Si l’Espagne a longtemps porté l’image d’un pays pauvre peu développé, elle est aujourd’hui la cinquième économie d’Europe. Pourtant, il existe un véritable fossé entre le nord et le sud du pays.
De la conquête musulman au Moyen-Âge puis à la période franquiste en passant par la Révolution industrielle, les deux extrémités du pays ont vécu l’Histoire de manière complètement différente. Le résultat aujourd’hui se retrouve dans les cultures de chaque région, mais également dans leur économie.
Comme le montrent les données de l’Institut national de la statistique espagnol (INE), le nord de l’Espagne est plus riche que le sud, avec trois points culminants en Catalogne, au Pays-Basque et à Madrid.
Marqué par la domination de l’Empire des Omeyyades, dès le Moyen-Âge, le sud de la péninsule ibérique connaît plus de difficultés économiques qu’au nord. Au 19e siècle, les régions du sud connaissent l’industrialisation bien après les communautés du nord. Si la Catalogne se spécialise dans le textile, le Pays Basque et les Asturies prennent la voie de l’industrie lourde, les régions du sud ont, quant à elles, plus de difficulté à se moderniser.
Fuites des talents vers le nord
Cette Révolution industrielle a attiré un flux important de population du sud vers le nord. Et même sous le régime de Franco, les habitants de régions comme l’Andalousie et de l’Estrémadure migrent vers le nord, plus attractif et développé. “Ces différentes vagues migratoires ont fait perdre un capital humain et de travail très important aux communautés du sud”, explique Jorge Calero, professeur en Économie publique et politique à l’Université de Barcelone.
Cette perte de main.d’œuvre et d’attractivité a fait baisser l’attractivité pour les entreprises et bondir le chômage, encore très présent aujourd’hui. Les régions espagnoles les plus touchées par le chômage sont l’Andalousie et l’Estrémadure, avec des taux supérieurs à 19% en 2022, soit presque le double de la Catalogne.
Les populations d’Andalousie, de l’Estrémadure, de la Murcie et de Castille-et-la-Manche dépendent beaucoup du secteur primaire et du tourisme, seuls secteurs d’activités générateurs d’emplois dans ces zones. C’est pourquoi il existe un chômage saisonnier très important dans ces régions.

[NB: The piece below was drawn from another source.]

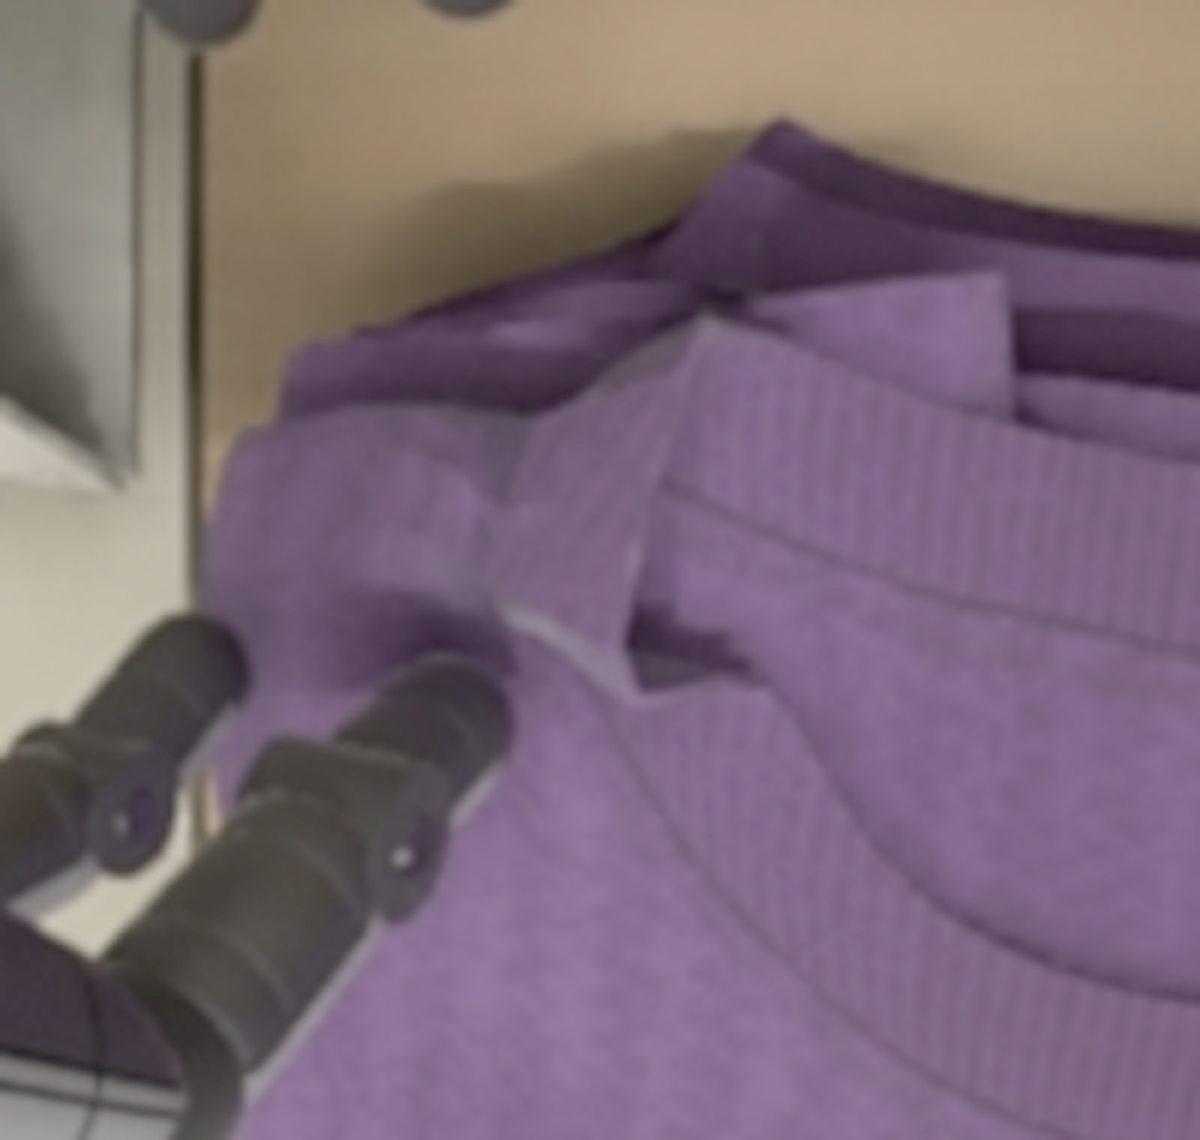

Des territoires différents
L’autre cause de ces divergences économiques est de nature géographique. Les régions du sud de l’Espagne sont basées sur “un modèle agricole plus extensif et intensif, avec des domaines beaucoup plus vastes”, affirme l’économiste espagnol. Contrairement au nord, où des régions comme les Asturies et la Galice ont des plus petites parcelles, le sud est parsemé de grandes serres étendues sur plusieurs hectares. Les aliments produits et la main d’œuvre sont à bas prix, ce qui n’améliore pas la situation économique des habitants.
Le Pays Basque et la Catalogne jouissent d’un avantage considérable pour leur économie, qui est leurs liens frontaliers avec la France. Grâce à leur situation géographique, elles concentrent toutes les deux des flux économiques importants, notamment avec Barcelone qui attire beaucoup de Français. Les autres régions, du sud comme du nord, sont privées de cette proximité franco-espagnole, même l’Aragon et la Navarre qui sont séparées par les Pyrénées.
Il existe tout de même quelques nuances à ne pas négliger, comme la Castille-et-Léon qui se trouve au nord du pays, mais qui possède un profil économique plus proche des régions du sud. Et Madrid, située au centre du pays, qui est actuellement la région la plus développée économiquement, alors qu’elle s’est industrialisée très tard, comme ses voisines du sud. Pour l’universitaire Jorge Calero, le problème principal de ce décalage nord-sud vient du manque d’opportunités d’emplois des régions comme l’Andalousie. “S’il y avait des entreprises, le chômage ne serait pas aussi important dans le sud. Il manque un dynamisme économique”, conclut-il.